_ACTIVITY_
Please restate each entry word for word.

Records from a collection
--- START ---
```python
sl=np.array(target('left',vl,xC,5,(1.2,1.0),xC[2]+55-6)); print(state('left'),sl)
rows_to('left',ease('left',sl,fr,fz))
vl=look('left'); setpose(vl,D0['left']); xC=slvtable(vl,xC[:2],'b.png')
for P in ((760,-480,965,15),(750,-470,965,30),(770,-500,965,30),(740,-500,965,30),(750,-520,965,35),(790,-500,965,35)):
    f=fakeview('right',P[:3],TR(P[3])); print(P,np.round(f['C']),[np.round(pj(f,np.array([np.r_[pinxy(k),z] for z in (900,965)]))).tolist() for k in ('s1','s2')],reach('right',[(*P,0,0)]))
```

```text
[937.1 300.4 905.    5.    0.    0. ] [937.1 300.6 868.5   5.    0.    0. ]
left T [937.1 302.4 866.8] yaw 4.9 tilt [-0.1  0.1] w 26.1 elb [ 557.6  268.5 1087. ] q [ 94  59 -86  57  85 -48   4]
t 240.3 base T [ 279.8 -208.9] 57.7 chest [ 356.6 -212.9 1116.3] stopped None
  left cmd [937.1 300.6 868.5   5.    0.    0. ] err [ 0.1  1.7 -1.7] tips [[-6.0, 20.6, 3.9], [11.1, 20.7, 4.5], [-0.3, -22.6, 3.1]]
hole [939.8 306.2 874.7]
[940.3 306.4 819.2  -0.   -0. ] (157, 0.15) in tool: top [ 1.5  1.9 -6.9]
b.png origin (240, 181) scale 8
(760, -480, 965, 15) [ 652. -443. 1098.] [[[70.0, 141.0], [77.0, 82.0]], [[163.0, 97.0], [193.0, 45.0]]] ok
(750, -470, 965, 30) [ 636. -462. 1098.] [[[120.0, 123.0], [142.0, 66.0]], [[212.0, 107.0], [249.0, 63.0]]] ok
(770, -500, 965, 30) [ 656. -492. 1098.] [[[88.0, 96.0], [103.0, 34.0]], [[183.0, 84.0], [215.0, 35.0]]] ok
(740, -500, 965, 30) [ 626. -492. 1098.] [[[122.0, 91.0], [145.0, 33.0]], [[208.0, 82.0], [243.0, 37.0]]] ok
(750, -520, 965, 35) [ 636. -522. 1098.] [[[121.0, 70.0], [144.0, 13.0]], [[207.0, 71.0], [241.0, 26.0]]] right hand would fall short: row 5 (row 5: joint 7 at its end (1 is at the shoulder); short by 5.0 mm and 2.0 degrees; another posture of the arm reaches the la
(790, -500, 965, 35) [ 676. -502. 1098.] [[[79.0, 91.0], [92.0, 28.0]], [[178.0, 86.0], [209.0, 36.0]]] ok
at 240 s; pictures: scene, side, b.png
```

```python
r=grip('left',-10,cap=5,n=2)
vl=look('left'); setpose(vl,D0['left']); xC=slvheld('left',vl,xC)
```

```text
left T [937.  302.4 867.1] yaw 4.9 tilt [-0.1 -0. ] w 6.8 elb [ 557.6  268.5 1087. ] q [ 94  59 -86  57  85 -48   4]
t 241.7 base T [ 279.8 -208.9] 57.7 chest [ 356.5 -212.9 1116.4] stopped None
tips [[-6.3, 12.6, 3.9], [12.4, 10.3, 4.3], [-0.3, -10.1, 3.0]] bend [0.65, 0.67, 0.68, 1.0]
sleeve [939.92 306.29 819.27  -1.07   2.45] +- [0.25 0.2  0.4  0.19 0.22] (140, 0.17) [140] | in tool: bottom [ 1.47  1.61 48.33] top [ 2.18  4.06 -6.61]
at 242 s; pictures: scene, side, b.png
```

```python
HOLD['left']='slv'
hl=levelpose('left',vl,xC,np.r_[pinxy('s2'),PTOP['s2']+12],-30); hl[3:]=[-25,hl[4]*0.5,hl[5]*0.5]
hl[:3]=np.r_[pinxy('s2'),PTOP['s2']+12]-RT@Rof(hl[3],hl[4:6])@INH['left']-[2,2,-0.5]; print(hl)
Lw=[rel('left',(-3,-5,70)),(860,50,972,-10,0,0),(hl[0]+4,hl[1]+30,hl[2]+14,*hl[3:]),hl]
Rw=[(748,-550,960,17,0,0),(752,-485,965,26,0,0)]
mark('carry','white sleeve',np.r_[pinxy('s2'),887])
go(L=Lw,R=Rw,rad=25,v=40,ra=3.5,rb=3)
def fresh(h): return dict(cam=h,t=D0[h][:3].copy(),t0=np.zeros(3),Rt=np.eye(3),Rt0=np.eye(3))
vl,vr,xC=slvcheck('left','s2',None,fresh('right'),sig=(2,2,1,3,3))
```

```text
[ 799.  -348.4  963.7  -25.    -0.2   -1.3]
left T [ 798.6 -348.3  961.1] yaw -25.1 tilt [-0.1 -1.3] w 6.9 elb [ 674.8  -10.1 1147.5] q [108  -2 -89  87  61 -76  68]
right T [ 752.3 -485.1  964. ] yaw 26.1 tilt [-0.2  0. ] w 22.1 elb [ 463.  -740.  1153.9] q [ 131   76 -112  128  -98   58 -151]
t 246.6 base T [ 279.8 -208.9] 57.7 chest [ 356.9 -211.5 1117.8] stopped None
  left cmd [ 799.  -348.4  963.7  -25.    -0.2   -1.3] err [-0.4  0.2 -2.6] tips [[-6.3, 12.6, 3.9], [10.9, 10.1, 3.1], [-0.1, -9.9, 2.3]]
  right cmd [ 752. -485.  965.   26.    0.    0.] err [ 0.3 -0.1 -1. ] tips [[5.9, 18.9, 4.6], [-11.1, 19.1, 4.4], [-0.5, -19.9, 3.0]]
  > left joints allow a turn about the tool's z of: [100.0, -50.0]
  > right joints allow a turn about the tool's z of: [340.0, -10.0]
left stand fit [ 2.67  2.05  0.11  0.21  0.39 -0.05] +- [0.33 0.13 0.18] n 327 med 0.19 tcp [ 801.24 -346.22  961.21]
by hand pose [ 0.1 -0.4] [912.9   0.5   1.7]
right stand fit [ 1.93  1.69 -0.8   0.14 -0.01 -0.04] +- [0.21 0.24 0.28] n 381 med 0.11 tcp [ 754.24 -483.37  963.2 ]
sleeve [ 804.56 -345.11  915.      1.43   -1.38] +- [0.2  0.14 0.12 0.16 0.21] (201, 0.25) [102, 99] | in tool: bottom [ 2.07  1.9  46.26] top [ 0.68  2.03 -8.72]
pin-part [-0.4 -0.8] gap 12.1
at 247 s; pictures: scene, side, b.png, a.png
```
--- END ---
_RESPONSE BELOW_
```python
sl=np.array(target('left',vl,xC,5,(1.2,1.0),xC[2]+55-6)); print(state('left'),sl)
rows_to('left',ease('left',sl,fr,fz))
vl=look('left'); setpose(vl,D0['left']); xC=slvtable(vl,xC[:2],'b.png')
for P in ((760,-480,965,15),(750,-470,965,30),(770,-500,965,30),(740,-500,965,30),(750,-520,965,35),(790,-500,965,35)):
    f=fakeview('right',P[:3],TR(P[3])); print(P,np.round(f['C']),[np.round(pj(f,np.array([np.r_[pinxy(k),z] for z in (900,965)]))).tolist() for k in ('s1','s2')],reach('right',[(*P,0,0)]))
```

```text
[937.1 300.4 905.    5.    0.    0. ] [937.1 300.6 868.5   5.    0.    0. ]
left T [937.1 302.4 866.8] yaw 4.9 tilt [-0.1  0.1] w 26.1 elb [ 557.6  268.5 1087. ] q [ 94  59 -86  57  85 -48   4]
t 240.3 base T [ 279.8 -208.9] 57.7 chest [ 356.6 -212.9 1116.3] stopped None
  left cmd [937.1 300.6 868.5   5.    0.    0. ] err [ 0.1  1.7 -1.7] tips [[-6.0, 20.6, 3.9], [11.1, 20.7, 4.5], [-0.3, -22.6, 3.1]]
hole [939.8 306.2 874.7]
[940.3 306.4 819.2  -0.   -0. ] (157, 0.15) in tool: top [ 1.5  1.9 -6.9]
b.png origin (240, 181) scale 8
(760, -480, 965, 15) [ 652. -443. 1098.] [[[70.0, 141.0], [77.0, 82.0]], [[163.0, 97.0], [193.0, 45.0]]] ok
(750, -470, 965, 30) [ 636. -462. 1098.] [[[120.0, 123.0], [142.0, 66.0]], [[212.0, 107.0], [249.0, 63.0]]] ok
(770, -500, 965, 30) [ 656. -492. 1098.] [[[88.0, 96.0], [103.0, 34.0]], [[183.0, 84.0], [215.0, 35.0]]] ok
(740, -500, 965, 30) [ 626. -492. 1098.] [[[122.0, 91.0], [145.0, 33.0]], [[208.0, 82.0], [243.0, 37.0]]] ok
(750, -520, 965, 35) [ 636. -522. 1098.] [[[121.0, 70.0], [144.0, 13.0]], [[207.0, 71.0], [241.0, 26.0]]] right hand would fall short: row 5 (row 5: joint 7 at its end (1 is at the shoulder); short by 5.0 mm and 2.0 degrees; another posture of the arm reaches the la
(790, -500, 965, 35) [ 676. -502. 1098.] [[[79.0, 91.0], [92.0, 28.0]], [[178.0, 86.0], [209.0, 36.0]]] ok
at 240 s; pictures: scene, side, b.png
```

```python
r=grip('left',-10,cap=5,n=2)
vl=look('left'); setpose(vl,D0['left']); xC=slvheld('left',vl,xC)
```

```text
left T [937.  302.4 867.1] yaw 4.9 tilt [-0.1 -0. ] w 6.8 elb [ 557.6  268.5 1087. ] q [ 94  59 -86  57  85 -48   4]
t 241.7 base T [ 279.8 -208.9] 57.7 chest [ 356.5 -212.9 1116.4] stopped None
tips [[-6.3, 12.6, 3.9], [12.4, 10.3, 4.3], [-0.3, -10.1, 3.0]] bend [0.65, 0.67, 0.68, 1.0]
sleeve [939.92 306.29 819.27  -1.07   2.45] +- [0.25 0.2  0.4  0.19 0.22] (140, 0.17) [140] | in tool: bottom [ 1.47  1.61 48.33] top [ 2.18  4.06 -6.61]
at 242 s; pictures: scene, side, b.png
```

```python
HOLD['left']='slv'
hl=levelpose('left',vl,xC,np.r_[pinxy('s2'),PTOP['s2']+12],-30); hl[3:]=[-25,hl[4]*0.5,hl[5]*0.5]
hl[:3]=np.r_[pinxy('s2'),PTOP['s2']+12]-RT@Rof(hl[3],hl[4:6])@INH['left']-[2,2,-0.5]; print(hl)
Lw=[rel('left',(-3,-5,70)),(860,50,972,-10,0,0),(hl[0]+4,hl[1]+30,hl[2]+14,*hl[3:]),hl]
Rw=[(748,-550,960,17,0,0),(752,-485,965,26,0,0)]
mark('carry','white sleeve',np.r_[pinxy('s2'),887])
go(L=Lw,R=Rw,rad=25,v=40,ra=3.5,rb=3)
def fresh(h): return dict(cam=h,t=D0[h][:3].copy(),t0=np.zeros(3),Rt=np.eye(3),Rt0=np.eye(3))
vl,vr,xC=slvcheck('left','s2',None,fresh('right'),sig=(2,2,1,3,3))
```

```text
[ 799.  -348.4  963.7  -25.    -0.2   -1.3]
left T [ 798.6 -348.3  961.1] yaw -25.1 tilt [-0.1 -1.3] w 6.9 elb [ 674.8  -10.1 1147.5] q [108  -2 -89  87  61 -76  68]
right T [ 752.3 -485.1  964. ] yaw 26.1 tilt [-0.2  0. ] w 22.1 elb [ 463.  -740.  1153.9] q [ 131   76 -112  128  -98   58 -151]
t 246.6 base T [ 279.8 -208.9] 57.7 chest [ 356.9 -211.5 1117.8] stopped None
  left cmd [ 799.  -348.4  963.7  -25.    -0.2   -1.3] err [-0.4  0.2 -2.6] tips [[-6.3, 12.6, 3.9], [10.9, 10.1, 3.1], [-0.1, -9.9, 2.3]]
  right cmd [ 752. -485.  965.   26.    0.    0.] err [ 0.3 -0.1 -1. ] tips [[5.9, 18.9, 4.6], [-11.1, 19.1, 4.4], [-0.5, -19.9, 3.0]]
  > left joints allow a turn about the tool's z of: [100.0, -50.0]
  > right joints allow a turn about the tool's z of: [340.0, -10.0]
left stand fit [ 2.67  2.05  0.11  0.21  0.39 -0.05] +- [0.33 0.13 0.18] n 327 med 0.19 tcp [ 801.24 -346.22  961.21]
by hand pose [ 0.1 -0.4] [912.9   0.5   1.7]
right stand fit [ 1.93  1.69 -0.8   0.14 -0.01 -0.04] +- [0.21 0.24 0.28] n 381 med 0.11 tcp [ 754.24 -483.37  963.2 ]
sleeve [ 804.56 -345.11  915.      1.43   -1.38] +- [0.2  0.14 0.12 0.16 0.21] (201, 0.25) [102, 99] | in tool: bottom [ 2.07  1.9  46.26] top [ 0.68  2.03 -8.72]
pin-part [-0.4 -0.8] gap 12.1
at 247 s; pictures: scene, side, b.png, a.png
```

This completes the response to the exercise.